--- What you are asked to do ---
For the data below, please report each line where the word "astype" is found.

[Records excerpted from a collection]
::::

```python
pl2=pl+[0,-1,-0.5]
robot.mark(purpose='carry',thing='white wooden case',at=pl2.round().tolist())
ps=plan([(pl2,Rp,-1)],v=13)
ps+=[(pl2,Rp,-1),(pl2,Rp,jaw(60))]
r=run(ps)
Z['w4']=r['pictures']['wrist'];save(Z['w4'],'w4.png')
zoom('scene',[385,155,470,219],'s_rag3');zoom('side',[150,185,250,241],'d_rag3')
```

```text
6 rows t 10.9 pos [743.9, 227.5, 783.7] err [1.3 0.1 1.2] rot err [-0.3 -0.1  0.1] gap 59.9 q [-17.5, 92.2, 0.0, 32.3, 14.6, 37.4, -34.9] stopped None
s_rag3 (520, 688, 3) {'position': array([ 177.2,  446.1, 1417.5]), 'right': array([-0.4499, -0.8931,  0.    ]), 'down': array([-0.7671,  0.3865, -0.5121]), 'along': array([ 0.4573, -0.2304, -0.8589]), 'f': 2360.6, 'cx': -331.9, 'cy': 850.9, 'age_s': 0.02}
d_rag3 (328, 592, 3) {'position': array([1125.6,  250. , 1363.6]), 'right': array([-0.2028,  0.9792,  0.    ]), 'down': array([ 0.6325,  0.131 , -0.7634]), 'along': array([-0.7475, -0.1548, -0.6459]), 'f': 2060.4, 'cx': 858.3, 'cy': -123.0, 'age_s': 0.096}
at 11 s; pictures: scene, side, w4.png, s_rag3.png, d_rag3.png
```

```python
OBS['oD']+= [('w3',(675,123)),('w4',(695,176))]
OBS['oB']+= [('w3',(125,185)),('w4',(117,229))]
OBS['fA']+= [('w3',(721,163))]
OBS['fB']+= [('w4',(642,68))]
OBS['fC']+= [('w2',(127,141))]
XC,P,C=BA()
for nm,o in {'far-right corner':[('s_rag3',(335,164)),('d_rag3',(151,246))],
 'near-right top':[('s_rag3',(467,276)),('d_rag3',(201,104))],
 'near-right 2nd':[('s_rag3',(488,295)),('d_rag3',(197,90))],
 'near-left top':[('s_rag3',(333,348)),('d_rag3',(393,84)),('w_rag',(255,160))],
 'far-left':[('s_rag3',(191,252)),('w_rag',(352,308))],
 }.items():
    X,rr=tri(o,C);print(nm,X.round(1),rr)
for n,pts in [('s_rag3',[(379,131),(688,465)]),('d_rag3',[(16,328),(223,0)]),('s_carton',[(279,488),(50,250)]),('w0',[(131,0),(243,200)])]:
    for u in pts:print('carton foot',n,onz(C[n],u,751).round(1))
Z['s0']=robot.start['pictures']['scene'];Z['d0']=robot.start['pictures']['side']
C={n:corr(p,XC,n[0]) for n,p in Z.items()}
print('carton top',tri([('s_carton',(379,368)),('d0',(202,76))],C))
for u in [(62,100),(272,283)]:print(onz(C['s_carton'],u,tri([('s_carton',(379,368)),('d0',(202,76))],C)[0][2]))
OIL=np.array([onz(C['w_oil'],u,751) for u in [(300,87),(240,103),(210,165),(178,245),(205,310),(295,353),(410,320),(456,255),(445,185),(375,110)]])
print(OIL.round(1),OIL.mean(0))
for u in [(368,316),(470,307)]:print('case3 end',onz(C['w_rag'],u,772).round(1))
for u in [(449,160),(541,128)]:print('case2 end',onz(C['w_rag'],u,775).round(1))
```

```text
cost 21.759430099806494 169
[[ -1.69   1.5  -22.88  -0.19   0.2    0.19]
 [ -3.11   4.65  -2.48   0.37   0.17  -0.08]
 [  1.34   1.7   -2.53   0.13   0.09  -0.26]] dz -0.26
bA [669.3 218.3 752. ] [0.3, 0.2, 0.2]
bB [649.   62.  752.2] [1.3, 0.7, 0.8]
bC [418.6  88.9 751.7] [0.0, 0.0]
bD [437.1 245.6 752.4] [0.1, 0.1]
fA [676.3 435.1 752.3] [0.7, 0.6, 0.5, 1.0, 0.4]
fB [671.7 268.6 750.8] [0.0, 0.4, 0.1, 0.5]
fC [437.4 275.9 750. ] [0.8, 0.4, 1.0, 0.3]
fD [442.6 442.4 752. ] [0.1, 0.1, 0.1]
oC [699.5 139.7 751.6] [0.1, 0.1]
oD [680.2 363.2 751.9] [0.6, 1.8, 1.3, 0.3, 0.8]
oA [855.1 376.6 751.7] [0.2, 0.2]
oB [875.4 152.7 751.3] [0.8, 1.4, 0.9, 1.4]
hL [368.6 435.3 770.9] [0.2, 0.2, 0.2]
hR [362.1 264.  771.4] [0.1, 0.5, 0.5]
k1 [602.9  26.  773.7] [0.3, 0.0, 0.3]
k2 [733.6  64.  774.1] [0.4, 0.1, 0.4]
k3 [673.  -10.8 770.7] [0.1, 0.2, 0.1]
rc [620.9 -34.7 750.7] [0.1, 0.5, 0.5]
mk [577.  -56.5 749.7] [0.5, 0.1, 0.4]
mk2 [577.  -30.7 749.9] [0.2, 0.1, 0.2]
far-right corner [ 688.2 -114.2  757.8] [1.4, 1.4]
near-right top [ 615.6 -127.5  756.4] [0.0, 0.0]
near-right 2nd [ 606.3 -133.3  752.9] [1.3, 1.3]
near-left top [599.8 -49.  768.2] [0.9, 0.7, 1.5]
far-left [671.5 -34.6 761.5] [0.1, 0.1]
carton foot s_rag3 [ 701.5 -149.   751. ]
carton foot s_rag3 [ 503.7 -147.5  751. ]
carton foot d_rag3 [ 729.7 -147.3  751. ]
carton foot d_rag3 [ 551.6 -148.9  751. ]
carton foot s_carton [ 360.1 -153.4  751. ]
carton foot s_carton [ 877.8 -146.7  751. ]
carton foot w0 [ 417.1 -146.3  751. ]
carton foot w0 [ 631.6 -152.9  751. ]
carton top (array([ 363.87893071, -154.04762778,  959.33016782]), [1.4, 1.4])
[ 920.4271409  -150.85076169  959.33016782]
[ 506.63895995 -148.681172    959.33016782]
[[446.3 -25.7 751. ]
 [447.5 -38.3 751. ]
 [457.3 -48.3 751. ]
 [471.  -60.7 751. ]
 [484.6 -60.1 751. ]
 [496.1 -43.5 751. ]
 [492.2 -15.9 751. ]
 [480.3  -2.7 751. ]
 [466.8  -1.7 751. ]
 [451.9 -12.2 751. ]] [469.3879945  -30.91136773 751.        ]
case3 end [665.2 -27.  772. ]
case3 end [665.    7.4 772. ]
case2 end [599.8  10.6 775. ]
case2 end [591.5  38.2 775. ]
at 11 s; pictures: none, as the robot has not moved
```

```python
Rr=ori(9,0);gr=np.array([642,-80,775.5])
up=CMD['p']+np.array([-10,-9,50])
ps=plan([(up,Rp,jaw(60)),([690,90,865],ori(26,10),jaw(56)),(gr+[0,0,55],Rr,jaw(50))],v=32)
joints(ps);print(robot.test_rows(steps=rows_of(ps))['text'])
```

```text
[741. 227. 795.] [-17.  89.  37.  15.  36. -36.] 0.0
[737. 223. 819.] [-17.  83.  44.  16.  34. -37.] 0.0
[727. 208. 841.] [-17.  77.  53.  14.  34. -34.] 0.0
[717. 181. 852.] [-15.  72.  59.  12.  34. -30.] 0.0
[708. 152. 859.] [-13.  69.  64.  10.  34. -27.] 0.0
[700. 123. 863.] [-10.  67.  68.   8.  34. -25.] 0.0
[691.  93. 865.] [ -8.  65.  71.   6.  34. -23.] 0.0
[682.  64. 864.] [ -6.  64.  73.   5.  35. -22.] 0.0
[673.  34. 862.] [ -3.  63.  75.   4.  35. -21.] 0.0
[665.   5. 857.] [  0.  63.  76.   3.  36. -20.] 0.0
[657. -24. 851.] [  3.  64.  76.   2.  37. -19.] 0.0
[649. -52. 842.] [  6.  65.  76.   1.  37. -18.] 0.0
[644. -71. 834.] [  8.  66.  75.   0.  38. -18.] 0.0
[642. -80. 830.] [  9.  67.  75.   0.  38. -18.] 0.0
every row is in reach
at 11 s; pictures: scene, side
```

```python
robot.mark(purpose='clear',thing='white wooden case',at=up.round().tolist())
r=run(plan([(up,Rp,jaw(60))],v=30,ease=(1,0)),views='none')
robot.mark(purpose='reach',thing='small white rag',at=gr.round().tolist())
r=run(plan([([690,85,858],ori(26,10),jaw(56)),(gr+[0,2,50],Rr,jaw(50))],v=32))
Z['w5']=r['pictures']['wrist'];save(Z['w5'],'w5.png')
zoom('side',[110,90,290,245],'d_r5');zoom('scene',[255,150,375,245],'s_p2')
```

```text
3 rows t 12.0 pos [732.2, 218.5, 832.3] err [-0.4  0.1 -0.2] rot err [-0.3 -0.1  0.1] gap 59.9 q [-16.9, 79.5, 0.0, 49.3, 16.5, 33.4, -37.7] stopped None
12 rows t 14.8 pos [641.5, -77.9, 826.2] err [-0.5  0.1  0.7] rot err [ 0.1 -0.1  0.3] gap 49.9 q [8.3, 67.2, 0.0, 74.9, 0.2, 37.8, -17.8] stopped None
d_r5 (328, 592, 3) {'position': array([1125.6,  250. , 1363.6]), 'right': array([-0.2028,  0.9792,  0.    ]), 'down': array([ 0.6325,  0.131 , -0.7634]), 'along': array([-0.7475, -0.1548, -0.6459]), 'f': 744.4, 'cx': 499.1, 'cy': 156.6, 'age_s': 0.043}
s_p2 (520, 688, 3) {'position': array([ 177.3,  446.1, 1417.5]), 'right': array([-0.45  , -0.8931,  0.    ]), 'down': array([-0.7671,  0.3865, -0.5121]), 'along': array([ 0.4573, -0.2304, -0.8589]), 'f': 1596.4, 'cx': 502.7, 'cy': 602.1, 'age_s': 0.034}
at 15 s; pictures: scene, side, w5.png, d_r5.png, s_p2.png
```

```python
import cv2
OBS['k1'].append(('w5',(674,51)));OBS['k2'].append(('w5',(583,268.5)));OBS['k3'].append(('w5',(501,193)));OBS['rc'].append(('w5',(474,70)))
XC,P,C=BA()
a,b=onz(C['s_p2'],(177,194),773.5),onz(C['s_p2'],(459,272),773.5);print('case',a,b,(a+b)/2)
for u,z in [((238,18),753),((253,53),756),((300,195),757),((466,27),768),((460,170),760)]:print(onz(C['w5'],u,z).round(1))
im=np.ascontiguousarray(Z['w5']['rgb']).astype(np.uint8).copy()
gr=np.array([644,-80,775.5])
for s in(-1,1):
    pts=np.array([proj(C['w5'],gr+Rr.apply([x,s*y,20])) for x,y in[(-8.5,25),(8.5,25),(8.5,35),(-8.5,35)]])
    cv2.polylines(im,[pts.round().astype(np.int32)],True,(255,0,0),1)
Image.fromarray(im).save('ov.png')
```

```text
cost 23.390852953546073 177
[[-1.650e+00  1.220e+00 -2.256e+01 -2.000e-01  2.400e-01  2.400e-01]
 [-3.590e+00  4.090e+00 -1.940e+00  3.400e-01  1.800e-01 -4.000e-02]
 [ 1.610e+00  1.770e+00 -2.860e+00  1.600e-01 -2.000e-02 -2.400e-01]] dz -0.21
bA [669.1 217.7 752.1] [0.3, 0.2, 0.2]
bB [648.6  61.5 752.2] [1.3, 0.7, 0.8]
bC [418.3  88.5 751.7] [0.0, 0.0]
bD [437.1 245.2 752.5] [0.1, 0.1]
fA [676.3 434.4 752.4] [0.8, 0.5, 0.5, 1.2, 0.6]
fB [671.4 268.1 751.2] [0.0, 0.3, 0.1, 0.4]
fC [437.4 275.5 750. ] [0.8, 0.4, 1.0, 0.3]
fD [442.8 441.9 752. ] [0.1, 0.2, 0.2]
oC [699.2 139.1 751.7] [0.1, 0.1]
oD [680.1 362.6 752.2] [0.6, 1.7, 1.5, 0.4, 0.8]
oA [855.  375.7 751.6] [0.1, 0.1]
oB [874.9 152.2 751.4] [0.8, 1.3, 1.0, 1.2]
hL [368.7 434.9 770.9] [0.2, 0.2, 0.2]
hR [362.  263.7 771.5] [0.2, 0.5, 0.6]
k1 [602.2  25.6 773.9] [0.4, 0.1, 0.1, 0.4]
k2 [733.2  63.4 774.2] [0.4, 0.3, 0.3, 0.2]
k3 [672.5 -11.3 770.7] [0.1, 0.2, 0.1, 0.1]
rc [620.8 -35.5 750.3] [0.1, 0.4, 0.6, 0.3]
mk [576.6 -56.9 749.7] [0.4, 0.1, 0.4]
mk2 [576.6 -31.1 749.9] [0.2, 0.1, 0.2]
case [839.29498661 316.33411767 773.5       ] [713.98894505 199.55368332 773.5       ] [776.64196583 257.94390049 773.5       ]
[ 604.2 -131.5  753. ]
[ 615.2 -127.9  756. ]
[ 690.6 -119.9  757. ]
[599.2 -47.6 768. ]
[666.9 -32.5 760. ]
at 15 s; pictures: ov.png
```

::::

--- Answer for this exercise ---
im=np.ascontiguousarray(Z['w5']['rgb']).astype(np.uint8).copy()
    cv2.polylines(im,[pts.round().astype(np.int32)],True,(255,0,0),1)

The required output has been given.